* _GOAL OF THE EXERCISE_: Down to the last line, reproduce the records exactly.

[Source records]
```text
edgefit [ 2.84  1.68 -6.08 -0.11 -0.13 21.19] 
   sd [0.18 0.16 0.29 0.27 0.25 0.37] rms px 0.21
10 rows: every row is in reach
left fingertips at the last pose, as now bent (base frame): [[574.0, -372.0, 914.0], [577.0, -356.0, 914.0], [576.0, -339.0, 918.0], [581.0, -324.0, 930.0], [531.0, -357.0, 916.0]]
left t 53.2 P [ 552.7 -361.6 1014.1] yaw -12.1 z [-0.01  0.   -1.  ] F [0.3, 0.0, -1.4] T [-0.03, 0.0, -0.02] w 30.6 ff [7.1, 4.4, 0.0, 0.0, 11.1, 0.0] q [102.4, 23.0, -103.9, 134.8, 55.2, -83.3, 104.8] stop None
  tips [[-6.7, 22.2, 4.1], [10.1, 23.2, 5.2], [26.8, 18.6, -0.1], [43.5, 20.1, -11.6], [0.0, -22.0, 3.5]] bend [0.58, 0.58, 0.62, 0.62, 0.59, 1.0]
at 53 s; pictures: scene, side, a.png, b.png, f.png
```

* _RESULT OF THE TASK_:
```text
edgefit [ 2.84  1.68 -6.08 -0.11 -0.13 21.19] 
   sd [0.18 0.16 0.29 0.27 0.25 0.37] rms px 0.21
10 rows: every row is in reach
left fingertips at the last pose, as now bent (base frame): [[574.0, -372.0, 914.0], [577.0, -356.0, 914.0], [576.0, -339.0, 918.0], [581.0, -324.0, 930.0], [531.0, -357.0, 916.0]]
left t 53.2 P [ 552.7 -361.6 1014.1] yaw -12.1 z [-0.01  0.   -1.  ] F [0.3, 0.0, -1.4] T [-0.03, 0.0, -0.02] w 30.6 ff [7.1, 4.4, 0.0, 0.0, 11.1, 0.0] q [102.4, 23.0, -103.9, 134.8, 55.2, -83.3, 104.8] stop None
  tips [[-6.7, 22.2, 4.1], [10.1, 23.2, 5.2], [26.8, 18.6, -0.1], [43.5, 20.1, -11.6], [0.0, -22.0, 3.5]] bend [0.58, 0.58, 0.62, 0.62, 0.59, 1.0]
at 53 s; pictures: scene, side, a.png, b.png, f.png
```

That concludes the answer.